La BMW n°20 de Frijns, René Rast et Sheldon van der Linde, vainqueur à Spa, qui a mené en début de course grâce à l’ouverture agressive de l’Allemand, n’a finalement pas eu de réponse au rythme de Toyota, mais les deuxièmes ont néanmoins représenté le premier podium au classement général de la Bavière depuis sa victoire à la La99 Saarbrücken.
Les pilotes de la Toyota n°8 ont balayé le podium devant la Cadillac V-Series.R n°12 partagée par Nato, Will Stevens et Louis Deletras, le trio devant purger une pénalité pour une violation de la « zone de lenteur » dimanche matin et deux arrêts d’urgence qui ont sans aucun doute entaché le succès de la GS.
La Cadillac sœur n°38, partagée par le héros local Sébastien Bourdain, le leader de l’Hyperpole Jack Aitken et le double vainqueur du Mans Earl Bamber, a fait une forte tentative pour les honneurs jusqu’à perdre 7 tours dans le demi-fond à cause d’un problème de direction assistée et à abandonner plus tard.
Pendant ce temps, les hypercars 499P de Ferrari, victorieuses en course, n’ont jamais vraiment été en lice pour une quatrième victoire consécutive de conte de fées. La n°51 était la meilleure des voitures italiennes avec le drapeau à damier en cinquième position, tandis que la sœur n°50 était l’un des quatre abandons dans la catégorie.
CORVETTE GAGNANTE EN LMGT3
Corvette a remporté la bataille pour la gloire dans la catégorie LMGT3 alors que TF Sport a surmonté un défi constant de l’Akkodis ASP Team (Lexus) et du Heart of Racing Team (Aston Martin) pour enregistrer la dixième victoire du constructeur américain lors de l’événement.
“C’est vraiment spécial” Keating, qui est désormais trois fois vainqueur de cet événement prestigieux, l’a admis. “Nous avons élaboré un plan sur la façon d’exécuter et nous l’avons bien exécuté. Nous avons fait une course parfaite, sans pénalités ni erreurs, ce qu’il faut pour bien faire au Mans. Johnny a été incroyable à la fin avec ses cinq nuls ; c’était peut-être la motivation de la course. Je pense que ce sera une course qui définira la carrière de Johnny.”

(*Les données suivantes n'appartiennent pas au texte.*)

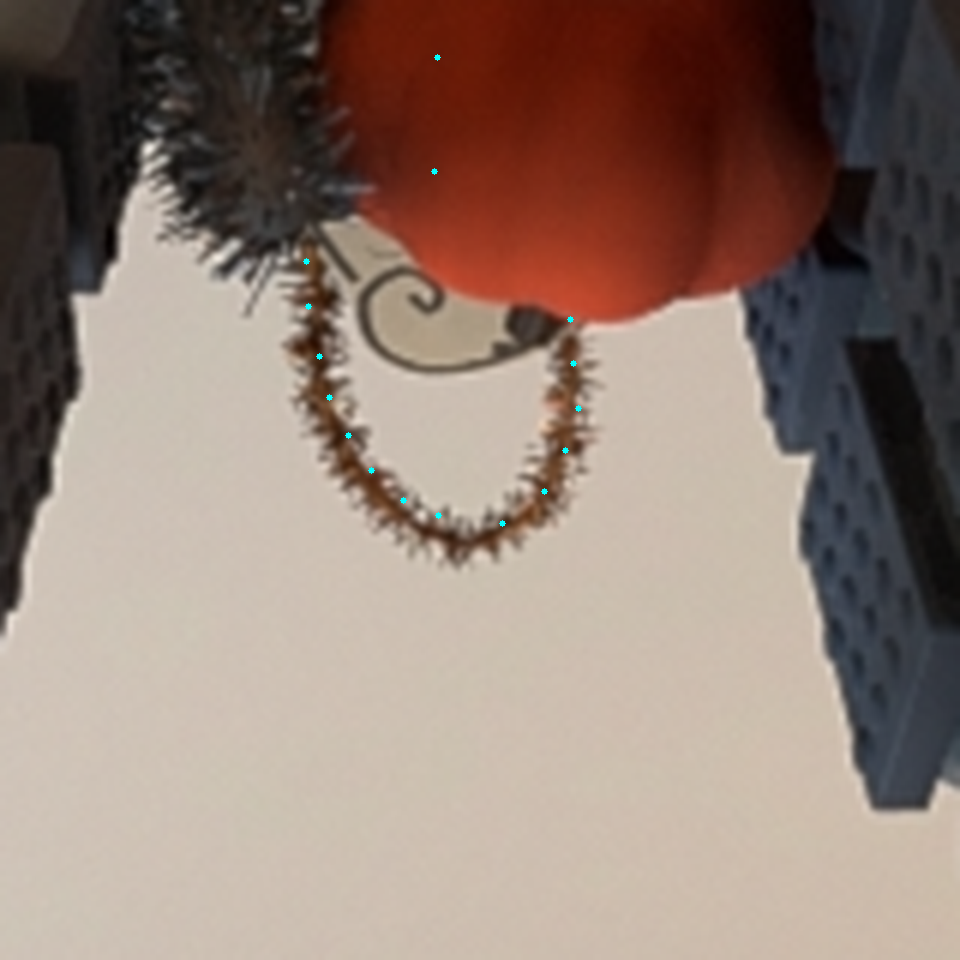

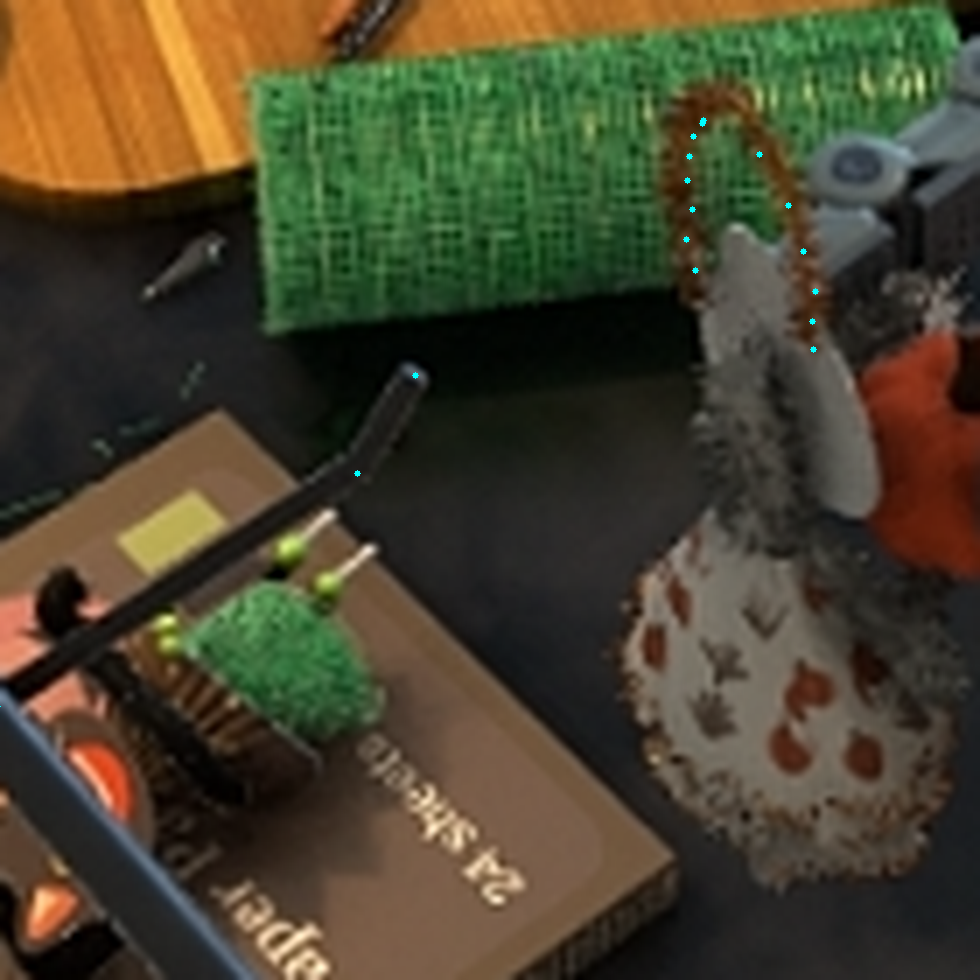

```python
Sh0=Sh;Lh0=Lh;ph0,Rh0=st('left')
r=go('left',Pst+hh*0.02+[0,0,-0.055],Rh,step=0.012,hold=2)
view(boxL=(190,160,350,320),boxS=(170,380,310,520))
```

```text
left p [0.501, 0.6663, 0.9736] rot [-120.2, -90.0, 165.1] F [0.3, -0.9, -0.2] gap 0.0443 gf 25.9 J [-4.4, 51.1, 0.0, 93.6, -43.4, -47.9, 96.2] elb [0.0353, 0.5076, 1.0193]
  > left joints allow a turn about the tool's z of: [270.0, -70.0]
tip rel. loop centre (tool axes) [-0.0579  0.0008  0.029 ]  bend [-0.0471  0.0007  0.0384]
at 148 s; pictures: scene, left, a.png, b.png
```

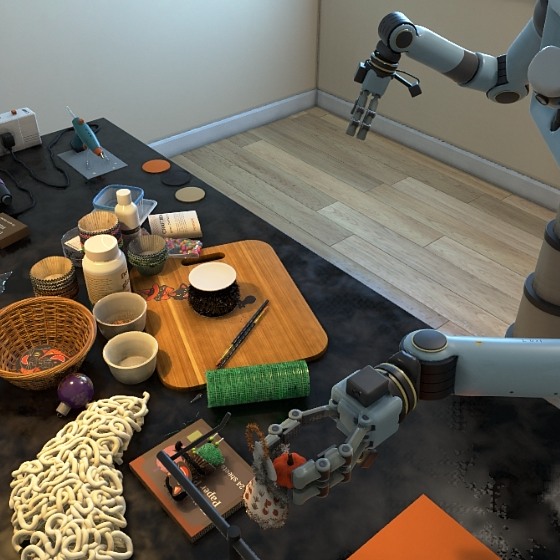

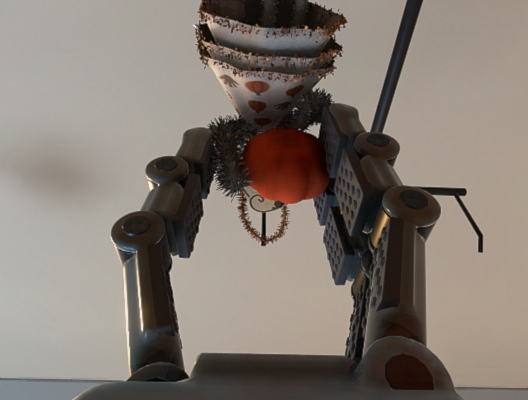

Inter Europol Competition a maintenu son récent record dans la catégorie LMP2, surmontant les défis de Panis et Duqueine Team de Forestier Racing pour s’imposer pour la troisième fois en quatre ans alors que l’équipe polonaise a célébré un superbe doublé.
La campagne FIA WEC 2026 se poursuit dans quatre semaines avec les 6 Heures Rolex de São Paulo du 10 au 12 juillet.